Osceola Fletcher, un veterano afroamericano della seconda guerra mondiale, ha ricevuto finalmente un Purple Heart, riconoscenza a lunga negatagli a causa del razzismo del sistema americano.
Fletcher ha ricevuto l’onorificenza soltanto nelle ultime settimane, all’età di 99 anni, 77 anni dopo esser rimasto ferito nel 1944 in Normandia. Il Purple Heart spetta tutti quei veterani feriti o morti mentre servivano il loro paese.
La storia di Ozzie Fletcher
Fletcher è uno dei tanti soldati afroamericani dimenticati dalla propria patria. Per loro è sempre andata così, dopo aver servito con onore gli Stati Uniti, difendendo la stessa bandiera a stelle e strisce che viene appoggiata sulle barre dei soldati bianchi, vengono semplicemente scaricati. La storia si dimenticherà di loro, anche se insieme alle loro gesta non possono sparire le ferite.
Ozzie nello specifico si rimedia delle brutte ferite in Francia, nel 1944, pochi giorni dopo il D-day. E’ anche lui quindi, anche se per molti risulterà strano crederlo, uno dei tanto decantati eroi sbarcati in Normandia il 6 giugno di quell’infausto anno. Uno di quelli venuti a liberarci dalla piaga del nazismo.
Alcuni giorni dopo lo sbarco Fletcher è a bordo di un mezzo, e sta consegnando provviste alle truppe alleate sulle coste francesi. Improvvisamente una luce illumina i suoi occhi, e il rombo dell’esplosione gli fa esplodere i timpani. Un missile tedesco colpisce in pieno il veicolo. Il conducente muore, mentre Fletcher riporterà un enorme squarcio in testa. Fortunatamente quel nobile soldato di colore scampato ad un’esplosione tanto violenta riesce a sopravvivere, ed è ancora tra noi, alla veneranda età di 99 anni.

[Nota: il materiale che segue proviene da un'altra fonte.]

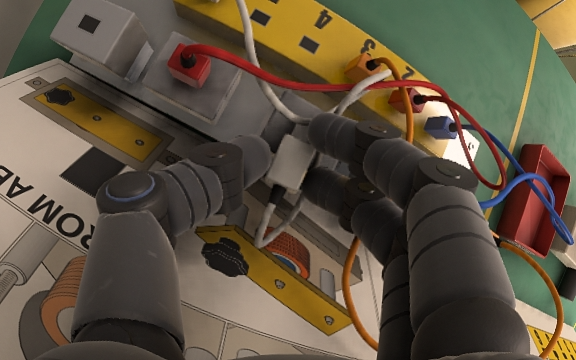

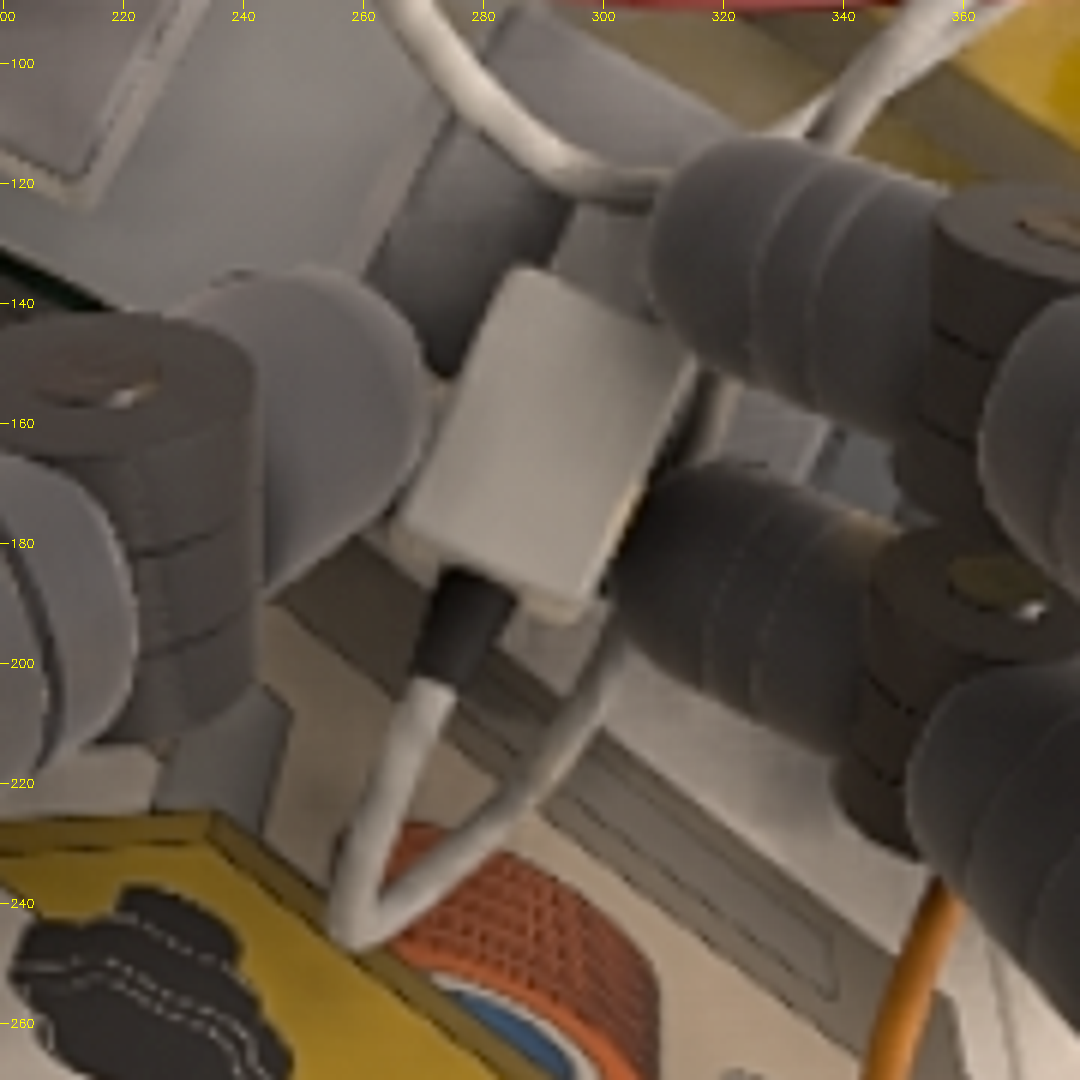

La motivazione della mancata onorificenza, come ci spiega la figlia di Ozzie, si trova in un cavillo grammaticale. i soldati bianchi colpiti durante la guerra venivano infatti considerati wounded, feriti. I soldati di colore erano invece sotto la voce injured, che potrebbe essere tradotto con infortunati. Il Purple Heart non spettava quindi a quest’ultimi, poiché, ufficialmente, non feriti.

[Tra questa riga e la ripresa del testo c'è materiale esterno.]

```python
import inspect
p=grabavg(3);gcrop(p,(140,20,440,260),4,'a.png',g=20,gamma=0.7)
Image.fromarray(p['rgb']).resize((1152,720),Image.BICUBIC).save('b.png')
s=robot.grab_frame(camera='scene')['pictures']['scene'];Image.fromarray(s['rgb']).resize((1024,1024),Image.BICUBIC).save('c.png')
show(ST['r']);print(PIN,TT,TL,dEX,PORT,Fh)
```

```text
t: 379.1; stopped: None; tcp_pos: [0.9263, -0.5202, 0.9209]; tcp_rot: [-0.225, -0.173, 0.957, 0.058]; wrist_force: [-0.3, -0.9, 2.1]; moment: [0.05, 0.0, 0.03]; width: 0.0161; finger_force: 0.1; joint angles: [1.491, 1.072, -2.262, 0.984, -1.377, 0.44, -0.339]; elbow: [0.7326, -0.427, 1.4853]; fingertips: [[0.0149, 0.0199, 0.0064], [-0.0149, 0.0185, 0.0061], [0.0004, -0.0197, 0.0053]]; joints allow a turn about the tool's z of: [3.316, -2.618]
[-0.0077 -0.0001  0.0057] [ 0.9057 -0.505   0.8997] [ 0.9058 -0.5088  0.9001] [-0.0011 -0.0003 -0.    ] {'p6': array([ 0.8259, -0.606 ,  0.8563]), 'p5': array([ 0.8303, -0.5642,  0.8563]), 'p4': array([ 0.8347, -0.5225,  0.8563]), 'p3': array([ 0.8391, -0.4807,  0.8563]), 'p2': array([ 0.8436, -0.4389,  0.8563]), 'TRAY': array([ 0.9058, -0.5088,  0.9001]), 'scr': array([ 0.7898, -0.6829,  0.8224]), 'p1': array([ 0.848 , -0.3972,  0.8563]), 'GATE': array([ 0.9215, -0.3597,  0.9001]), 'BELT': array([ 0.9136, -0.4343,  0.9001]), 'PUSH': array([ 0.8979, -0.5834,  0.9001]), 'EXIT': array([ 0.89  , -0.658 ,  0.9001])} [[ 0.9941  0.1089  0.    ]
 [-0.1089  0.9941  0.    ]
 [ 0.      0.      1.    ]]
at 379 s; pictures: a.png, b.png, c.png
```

Esistono differenze nella morte?
Come é facilmente intuibile le riserve sull’assegnazione della medaglia a Fletcher non sono episodiche, e non riguardano soltanto il 99enne. Il razzismo è un fenomeno radicato nell’esercito americano, come d’altronde in qualsiasi contesto negli Stati Uniti. Al tempo della seconda guerra mondiale si rifletté molto prima di approvare gli afroamericani tra le fila dell’esercito.
Si pensava infatti che le persone di colore non potessero assicurare prestazioni pari a quelle di soldati bianchi. Inoltre, dalle parole di un maggiore generale, gli afroamericani non erano considerati muniti di capacità organizzative, e gli era impossibile ogni possibilità di gestione di plotoni o altro. In ogni caso comunque più di 1,2 milioni di afroamericani vestirono l’uniforme statunitense, anche se nella maggior parte dei casi svolgevano ruoli di supporto.

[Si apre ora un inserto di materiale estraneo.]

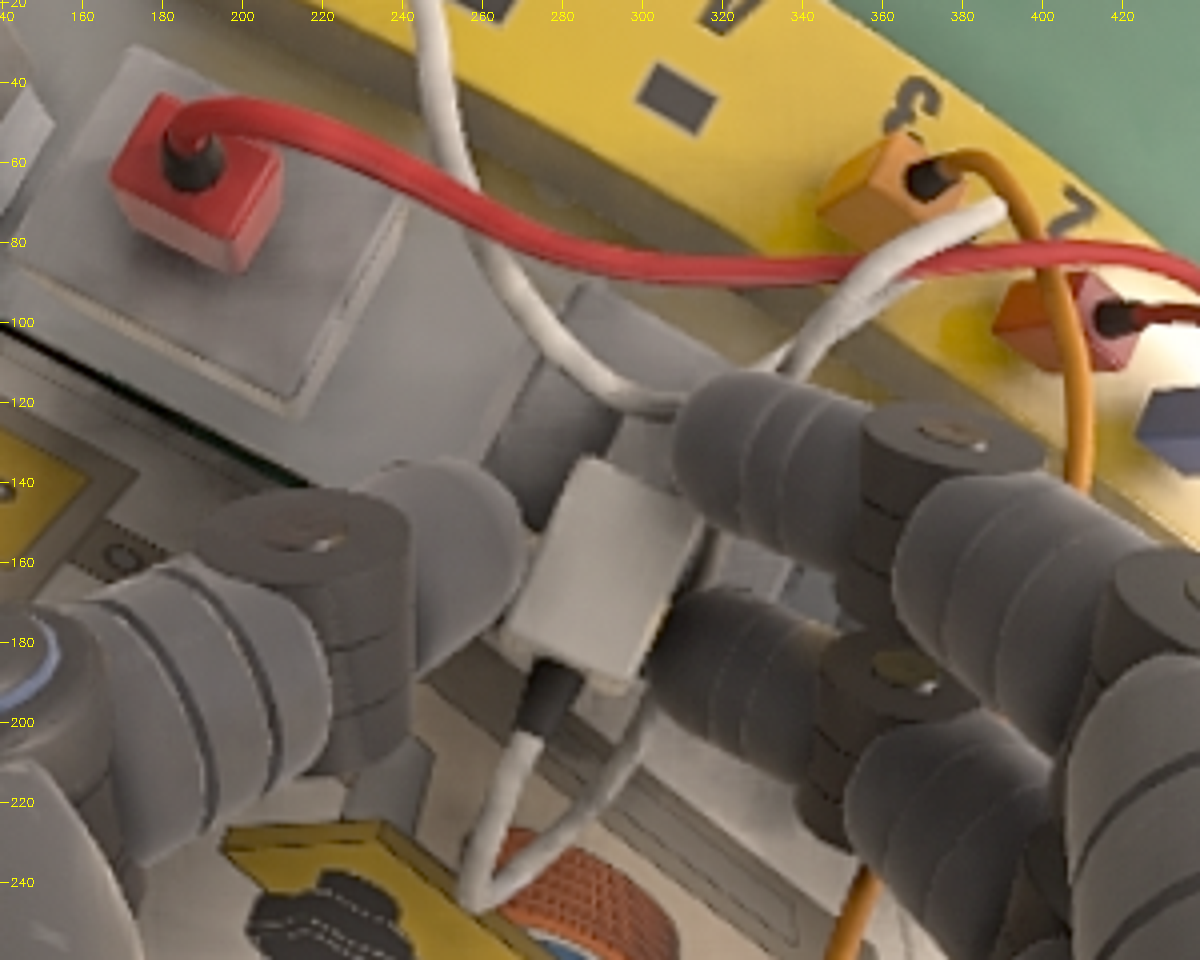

Un grosso apporto alla liberazione i soldati americani lo diedero in Olanda. Tale regione conobbero la libertà quasi esclusivamente grazie a plotoni completamente formati da afroamericani, eccezion fatta per il comandante. I soldati di colore costruirono addirittura un aeroporto ancora in funzione, quello di Maastricht Aachen.
La presenza di truppe di colore nelle fila dell’esercito americano andrebbe considerata anche nell’ottica degli strascichi che ha lasciato in tutta Europa, soprattutto a tema razziale. In una continente straziato dalla guerra, e ancora vittima dei pregiudizi razzisti, la nascita di migliaia di bambini di colore, dal ventre di madri bianche autoctone, creò scompiglio, e non assicuro di certo una buona infanzia ai piccoli.
Spesso e volentieri infatti i bambini crescevano negli orfanotrofi, o nei conventi, a causa degli attacchi razzisti che ogni giorno dovevano subire. C’é da dire che tale pregiudizio, oltre che dal colore della pelle, era radicato anche per il fatto che quei bambini erano “figli del nemico”, quindi nemici a loro volta.